MINOW: “If it were up to me … I would like to have them just talk with each other. That’s what I would prefer: how they differed with each other — without a moderator, without a questioner.
LEPORE: “The Commission on Presidential Debates and before them the League of Women Voters, who had sponsored the presidential general election debates, had really wanted the two candidates to pose questions to one another, to challenge one another, for the moderator to have less and less of a role."
Once again, Jill Lepore.
LEPORE: "But the campaigns prefer that the candidates speak only to the reporters who are serving either a panel of moderators or to a single moderator. And these people for a long time used to be both print reporters and television reporters. Now they’re only television celebrity anchors. And it was just easier, if you were a candidate, to imagine arguing strongly with a television personality than arguing with your political opponent."
It's well known that Stevenson was not a fan of television, particularly in the context of presidential politics.
But in the 1950s and beyond, television is where the people are. And Stevenson became a big proponent of televised presidential debates, for better and worse.
For her piece in The New Yorker, Lepore watched many of the past debates. I asked her whether they were useful for our democracy.
LEPORE: “Absolutely arguing about politics is essential for our democracy. I think the trick is doing it well is better than doing it badly, not only for the immediate outcome of the election, but for the general and broader political culture."
She says debtes are still assigned viewing in American schools, and this spring there was a lot of concern about what the raucus and at times vulgar Republican primary debates were teaching the next generation about how you make a case to an electorate.
LEPORE: “Abolsutely debates are crucial.
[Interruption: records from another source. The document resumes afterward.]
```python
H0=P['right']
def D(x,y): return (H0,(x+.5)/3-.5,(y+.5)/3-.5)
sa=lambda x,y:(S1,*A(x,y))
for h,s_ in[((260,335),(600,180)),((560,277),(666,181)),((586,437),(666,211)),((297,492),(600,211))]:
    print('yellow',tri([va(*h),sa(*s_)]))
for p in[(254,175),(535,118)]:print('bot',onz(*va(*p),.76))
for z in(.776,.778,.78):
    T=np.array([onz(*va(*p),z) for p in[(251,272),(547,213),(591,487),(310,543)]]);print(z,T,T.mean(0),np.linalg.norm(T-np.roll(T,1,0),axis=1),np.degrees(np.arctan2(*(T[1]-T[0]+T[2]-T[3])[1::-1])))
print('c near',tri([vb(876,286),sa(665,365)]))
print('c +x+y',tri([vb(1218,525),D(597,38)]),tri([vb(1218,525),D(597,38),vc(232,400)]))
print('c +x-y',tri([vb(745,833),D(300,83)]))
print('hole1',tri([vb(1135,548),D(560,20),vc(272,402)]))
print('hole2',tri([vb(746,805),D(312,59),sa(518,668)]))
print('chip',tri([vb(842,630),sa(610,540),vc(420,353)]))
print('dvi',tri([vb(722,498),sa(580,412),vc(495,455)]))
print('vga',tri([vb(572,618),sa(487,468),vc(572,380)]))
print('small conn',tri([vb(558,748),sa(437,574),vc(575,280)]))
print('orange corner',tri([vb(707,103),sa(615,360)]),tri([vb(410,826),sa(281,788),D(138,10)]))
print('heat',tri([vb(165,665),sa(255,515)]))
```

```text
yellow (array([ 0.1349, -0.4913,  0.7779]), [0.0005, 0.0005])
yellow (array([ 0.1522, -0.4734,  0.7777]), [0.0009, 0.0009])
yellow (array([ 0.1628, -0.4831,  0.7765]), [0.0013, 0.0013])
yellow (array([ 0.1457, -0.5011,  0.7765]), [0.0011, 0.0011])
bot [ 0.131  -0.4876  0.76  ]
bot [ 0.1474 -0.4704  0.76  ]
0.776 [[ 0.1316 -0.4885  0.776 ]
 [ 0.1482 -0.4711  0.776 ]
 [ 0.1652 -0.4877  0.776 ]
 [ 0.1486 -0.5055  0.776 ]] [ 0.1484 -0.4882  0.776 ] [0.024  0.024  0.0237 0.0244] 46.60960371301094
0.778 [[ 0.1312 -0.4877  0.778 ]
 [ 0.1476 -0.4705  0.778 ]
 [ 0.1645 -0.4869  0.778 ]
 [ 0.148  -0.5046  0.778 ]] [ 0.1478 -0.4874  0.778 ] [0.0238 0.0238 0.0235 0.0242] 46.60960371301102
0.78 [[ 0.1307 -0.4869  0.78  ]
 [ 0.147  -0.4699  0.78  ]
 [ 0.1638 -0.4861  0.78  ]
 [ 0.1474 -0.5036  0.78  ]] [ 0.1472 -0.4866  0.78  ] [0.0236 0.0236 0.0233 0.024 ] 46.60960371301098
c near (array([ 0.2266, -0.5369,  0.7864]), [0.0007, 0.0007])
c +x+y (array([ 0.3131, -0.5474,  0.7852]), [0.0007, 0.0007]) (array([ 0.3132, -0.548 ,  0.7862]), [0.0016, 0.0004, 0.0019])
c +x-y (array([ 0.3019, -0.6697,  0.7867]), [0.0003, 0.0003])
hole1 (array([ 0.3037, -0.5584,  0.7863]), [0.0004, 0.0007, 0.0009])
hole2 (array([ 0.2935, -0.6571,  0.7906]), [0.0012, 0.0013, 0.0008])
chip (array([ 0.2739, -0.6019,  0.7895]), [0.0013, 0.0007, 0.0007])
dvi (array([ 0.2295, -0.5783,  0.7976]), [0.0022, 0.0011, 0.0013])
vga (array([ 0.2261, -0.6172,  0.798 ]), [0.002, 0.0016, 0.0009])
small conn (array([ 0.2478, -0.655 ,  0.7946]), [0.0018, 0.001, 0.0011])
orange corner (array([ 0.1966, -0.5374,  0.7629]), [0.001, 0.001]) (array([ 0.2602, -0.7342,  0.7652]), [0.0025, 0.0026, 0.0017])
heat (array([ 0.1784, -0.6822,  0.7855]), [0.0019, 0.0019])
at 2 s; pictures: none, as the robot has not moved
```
The way they’re done isn’t great: the way they’re staged, what it means for the candidates to not actually be willing to talk to one another. But the much bigger question — which is the gridlock that we’re in as a polarized nation, where not only do we disagree with one another quite vehemently, we’re not even very good as listening to one another any longer."
[MUSIC: “Moonglow and Theme from Picnic” by Morris Stoloff]
After their relatively mild debate in May 1956, Stevenson won the Democratic nomination. And then he asked Kefauver to be his running mate.
In the general election the Eisenhower-Nixon ticket carried 41 states; Stevenson-Kefauver carried seven.